Adaptive focusing of transcranial therapeutic ultrasound using MR Acoustic Radiation Force Imaging in a clinical environment

Abstract

Background: In order to focus ultrasound beams through aberrating layers such as fat or bones, adaptive focusing techniques have been proposed to improve the focusing, mostly based on the backscattered echoes. We recently proposed an energy-based technique with the sole requirement being knowledge of the acoustic intensity at the desired focus. Here, Magnetic Resonance-Acoustic Radiation Force Imaging (MR-ARFI) is used to map the displacement induced by the radiation force of a focused ultrasound beam. As the maximum displacement is obtained with the best corrected beam, such a measurement can lead to aberration correction. Material and methods: Proof of concept experiments were previously shown in a small animal MR at 7 T using a 64-elements linear phased array operating at 6 MHz. Optimal refocusing was then obtained through numerical and physical aberrating layers. This work is extended here in a clinical Philips 1.5 T Achieva scanner. The HIFU beam is generated using a 512 elements US phased array (SuperSonic Imagine, France) dedicated to transcranial human experiments and operating at 1 MHz. Experiments are conducted in phantom gels and ex vivo brain tissues through numerical phase aberrators.
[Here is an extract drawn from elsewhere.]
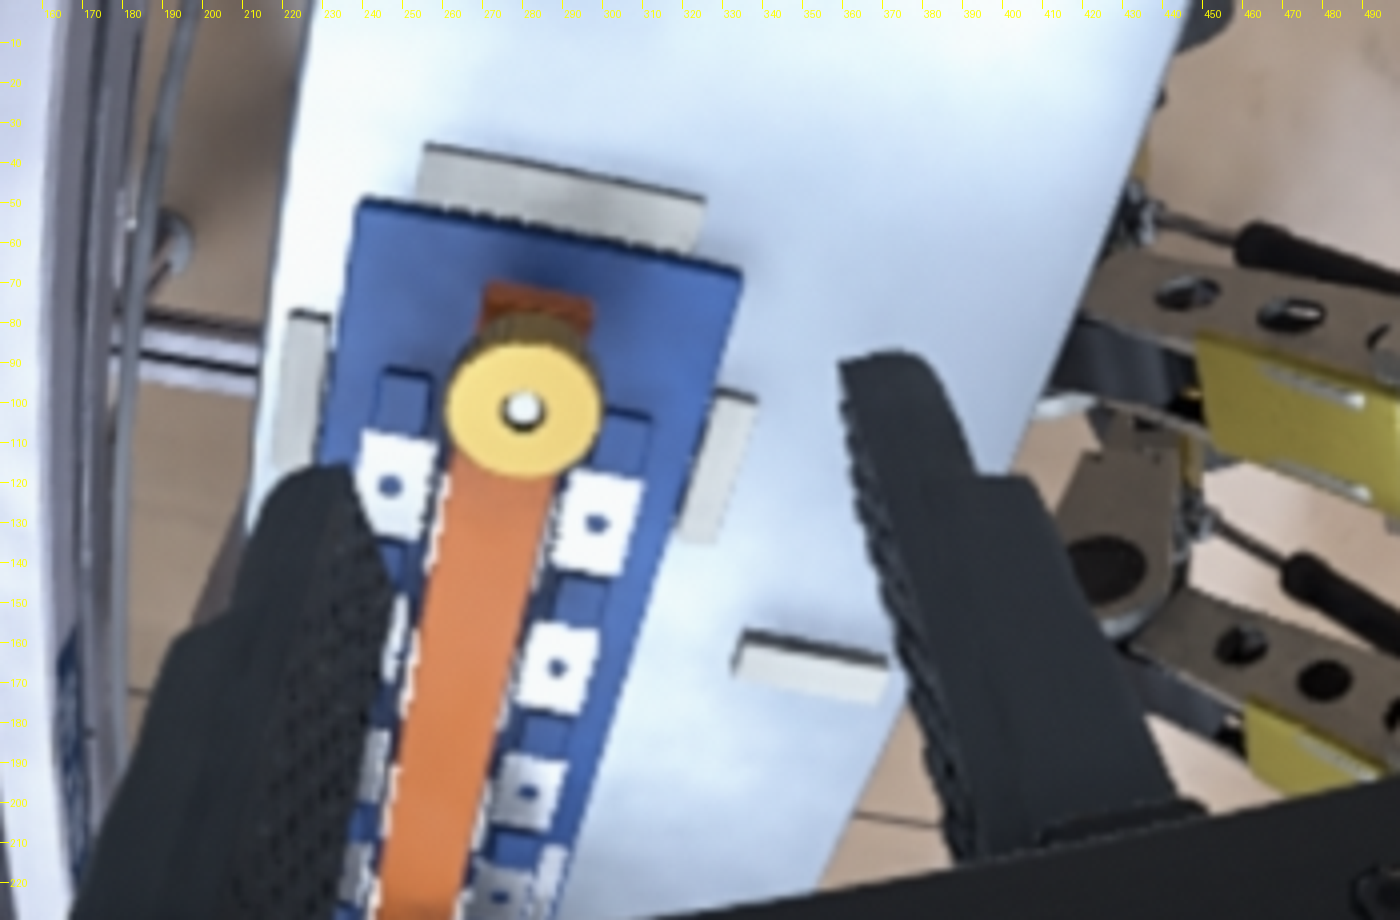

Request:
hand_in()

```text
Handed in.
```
A motion-sensitized spin echo sequence (TE = 70 ms, TR = 1200 ms, spatial resolution is 2×2×7 mm3) is implemented to measure displacements induced by the acoustic radiation force of transmitted beams. Results: MR-ARFI allowed mapping the distribution of the radiation force at the focus of the array. After the recording of the MR phase signals for different US emissions, the proposed adaptive focusing technique was able to recover the spatial distribution of the phase aberrations. Total acquisition time for 384 ultrasonic emission channels was 2 hours. Conclusion: Those first results in clinical MR at 1.5 T show that adaptive focusing of a human transcranial brain HIFU system can be achieved within reasonable time under MR guidance for aberrator layers as strong as human skull. Ongoing work is aiming at accelerating the acquisition in order to reach acceptable durations for in vivo protocols.